Japanese Knotweed is an invasive species of plant which can cause damage to properties if left untreated, particularly with drains and other buried services, paths and driveways, boundary/retaining walls, outbuildings, conservatories and gardens.
Your legal responsibilities for invasive plants and injurious weeds
If you have invasive plants or injurious weeds on your premises, you have a responsibility to prevent them spreading into the wild or causing a nuisance. You must not plant or otherwise cause to grow in the wild any plant prescribed under the Wildlife and Countryside Act 1981.

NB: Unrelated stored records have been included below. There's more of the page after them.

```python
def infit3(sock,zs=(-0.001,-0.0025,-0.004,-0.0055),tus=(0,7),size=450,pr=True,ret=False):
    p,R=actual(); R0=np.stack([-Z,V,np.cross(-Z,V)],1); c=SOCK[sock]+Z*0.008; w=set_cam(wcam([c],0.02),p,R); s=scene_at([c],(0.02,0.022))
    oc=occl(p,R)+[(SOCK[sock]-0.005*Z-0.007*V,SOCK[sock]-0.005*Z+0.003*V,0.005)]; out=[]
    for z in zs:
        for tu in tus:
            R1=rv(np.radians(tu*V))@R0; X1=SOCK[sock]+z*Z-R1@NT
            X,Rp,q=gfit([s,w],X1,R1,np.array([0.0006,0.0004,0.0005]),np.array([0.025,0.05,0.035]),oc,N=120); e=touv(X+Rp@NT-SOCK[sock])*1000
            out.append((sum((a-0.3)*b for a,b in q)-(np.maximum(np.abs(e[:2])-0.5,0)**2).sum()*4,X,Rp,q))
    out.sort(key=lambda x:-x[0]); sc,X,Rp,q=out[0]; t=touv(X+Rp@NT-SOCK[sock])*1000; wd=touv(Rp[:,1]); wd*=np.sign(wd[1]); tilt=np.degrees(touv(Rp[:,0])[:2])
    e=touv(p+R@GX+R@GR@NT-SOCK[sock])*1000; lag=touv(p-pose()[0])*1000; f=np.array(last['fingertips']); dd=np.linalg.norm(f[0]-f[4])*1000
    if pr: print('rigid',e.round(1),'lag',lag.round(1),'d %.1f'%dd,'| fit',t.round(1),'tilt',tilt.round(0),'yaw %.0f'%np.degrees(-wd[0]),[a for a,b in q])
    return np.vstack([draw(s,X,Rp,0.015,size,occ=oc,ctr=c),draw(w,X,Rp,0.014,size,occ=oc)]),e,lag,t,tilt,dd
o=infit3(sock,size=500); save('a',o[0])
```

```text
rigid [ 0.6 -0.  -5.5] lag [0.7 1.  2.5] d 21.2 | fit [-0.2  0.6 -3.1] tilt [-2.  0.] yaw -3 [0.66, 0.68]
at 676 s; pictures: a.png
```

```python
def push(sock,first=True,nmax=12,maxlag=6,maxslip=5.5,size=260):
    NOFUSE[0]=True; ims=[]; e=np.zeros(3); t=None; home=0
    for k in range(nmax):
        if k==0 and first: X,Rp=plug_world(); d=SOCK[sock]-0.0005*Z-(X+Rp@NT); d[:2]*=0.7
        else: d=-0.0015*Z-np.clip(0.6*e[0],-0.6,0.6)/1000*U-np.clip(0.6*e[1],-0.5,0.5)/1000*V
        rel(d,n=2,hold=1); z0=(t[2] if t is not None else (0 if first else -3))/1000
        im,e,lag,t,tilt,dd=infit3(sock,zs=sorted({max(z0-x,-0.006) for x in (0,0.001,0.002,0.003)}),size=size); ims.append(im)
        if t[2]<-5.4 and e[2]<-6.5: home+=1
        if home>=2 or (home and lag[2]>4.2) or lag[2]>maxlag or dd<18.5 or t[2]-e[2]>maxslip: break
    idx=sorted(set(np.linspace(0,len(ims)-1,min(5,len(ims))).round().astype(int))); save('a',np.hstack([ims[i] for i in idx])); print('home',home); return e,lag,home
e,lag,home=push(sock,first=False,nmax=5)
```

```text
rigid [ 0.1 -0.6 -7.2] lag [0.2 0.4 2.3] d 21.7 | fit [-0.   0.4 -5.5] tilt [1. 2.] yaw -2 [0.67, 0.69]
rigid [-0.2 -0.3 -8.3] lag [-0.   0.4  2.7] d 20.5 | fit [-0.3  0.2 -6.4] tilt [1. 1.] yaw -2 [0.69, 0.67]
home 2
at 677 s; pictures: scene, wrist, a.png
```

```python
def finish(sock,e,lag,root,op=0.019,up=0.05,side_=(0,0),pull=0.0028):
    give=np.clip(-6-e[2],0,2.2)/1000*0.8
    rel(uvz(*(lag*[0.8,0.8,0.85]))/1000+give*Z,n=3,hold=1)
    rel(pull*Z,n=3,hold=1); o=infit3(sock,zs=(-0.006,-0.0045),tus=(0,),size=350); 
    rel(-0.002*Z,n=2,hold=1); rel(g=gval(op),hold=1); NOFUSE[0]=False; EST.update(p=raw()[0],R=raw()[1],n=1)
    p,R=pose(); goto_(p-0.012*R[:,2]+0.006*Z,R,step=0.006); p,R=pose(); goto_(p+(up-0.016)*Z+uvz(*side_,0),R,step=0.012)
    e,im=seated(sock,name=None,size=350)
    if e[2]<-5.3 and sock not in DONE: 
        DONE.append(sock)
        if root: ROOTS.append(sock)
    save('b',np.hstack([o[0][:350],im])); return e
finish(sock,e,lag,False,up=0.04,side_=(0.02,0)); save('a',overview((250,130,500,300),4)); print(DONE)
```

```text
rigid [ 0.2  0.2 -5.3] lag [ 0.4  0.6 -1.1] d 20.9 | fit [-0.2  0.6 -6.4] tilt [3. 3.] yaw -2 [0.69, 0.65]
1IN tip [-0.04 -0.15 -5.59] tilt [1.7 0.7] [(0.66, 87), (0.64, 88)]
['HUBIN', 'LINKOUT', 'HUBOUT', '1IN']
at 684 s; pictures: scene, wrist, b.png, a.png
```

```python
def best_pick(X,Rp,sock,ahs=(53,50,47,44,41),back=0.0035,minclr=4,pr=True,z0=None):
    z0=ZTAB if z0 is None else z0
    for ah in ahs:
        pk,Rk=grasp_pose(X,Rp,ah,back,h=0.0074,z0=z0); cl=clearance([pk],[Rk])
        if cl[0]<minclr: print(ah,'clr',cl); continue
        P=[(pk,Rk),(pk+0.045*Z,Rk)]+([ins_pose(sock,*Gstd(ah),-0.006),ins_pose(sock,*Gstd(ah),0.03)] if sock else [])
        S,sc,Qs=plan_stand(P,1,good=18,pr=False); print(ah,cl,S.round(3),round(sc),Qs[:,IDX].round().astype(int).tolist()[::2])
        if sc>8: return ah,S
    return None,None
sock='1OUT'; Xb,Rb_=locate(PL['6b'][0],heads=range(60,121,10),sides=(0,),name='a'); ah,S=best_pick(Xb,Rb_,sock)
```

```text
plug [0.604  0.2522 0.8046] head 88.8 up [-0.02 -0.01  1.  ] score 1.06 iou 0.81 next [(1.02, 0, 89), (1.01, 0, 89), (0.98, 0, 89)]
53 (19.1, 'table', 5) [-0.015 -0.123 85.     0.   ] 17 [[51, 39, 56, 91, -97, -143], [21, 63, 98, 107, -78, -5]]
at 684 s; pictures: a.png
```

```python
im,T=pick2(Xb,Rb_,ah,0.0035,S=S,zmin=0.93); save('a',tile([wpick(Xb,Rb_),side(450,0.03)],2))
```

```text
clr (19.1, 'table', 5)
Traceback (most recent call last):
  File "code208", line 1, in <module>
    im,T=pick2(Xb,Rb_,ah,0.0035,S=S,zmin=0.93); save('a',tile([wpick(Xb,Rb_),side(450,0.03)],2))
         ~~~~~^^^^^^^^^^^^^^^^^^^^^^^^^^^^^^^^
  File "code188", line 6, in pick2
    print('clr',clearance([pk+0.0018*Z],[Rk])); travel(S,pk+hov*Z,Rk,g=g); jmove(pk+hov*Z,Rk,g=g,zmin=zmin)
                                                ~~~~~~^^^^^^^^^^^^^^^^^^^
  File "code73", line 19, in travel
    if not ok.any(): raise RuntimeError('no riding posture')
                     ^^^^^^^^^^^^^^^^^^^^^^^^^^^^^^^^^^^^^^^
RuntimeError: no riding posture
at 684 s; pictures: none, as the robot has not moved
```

Identifying Japanese Knotweed
Japanese knotweed begins to grow in early spring and can grow in any type of soil, no matter how poor. It can grow as much as 20 centimetres per day, and can reach a height of 1.5 metres by May and 3 metres by June. It does not produce viable seeds in the UK, but instead spreads through rhizome (underground root-like stem) fragments and cut stems. How to detect Japanese knotweed:
- produces fleshy red tinged shoots when it first breaks through the ground;
- has large, heart of spade-shaped green leaves;
- has leaves arranged in a zig-zag pattern along the stem;
- has a hollow stem, like bamboo;
- can form dense clumps that be several metres deep;
- produces clusters of cream flowers towards the end of July; and
- dies back between September and November, leaving brown stems.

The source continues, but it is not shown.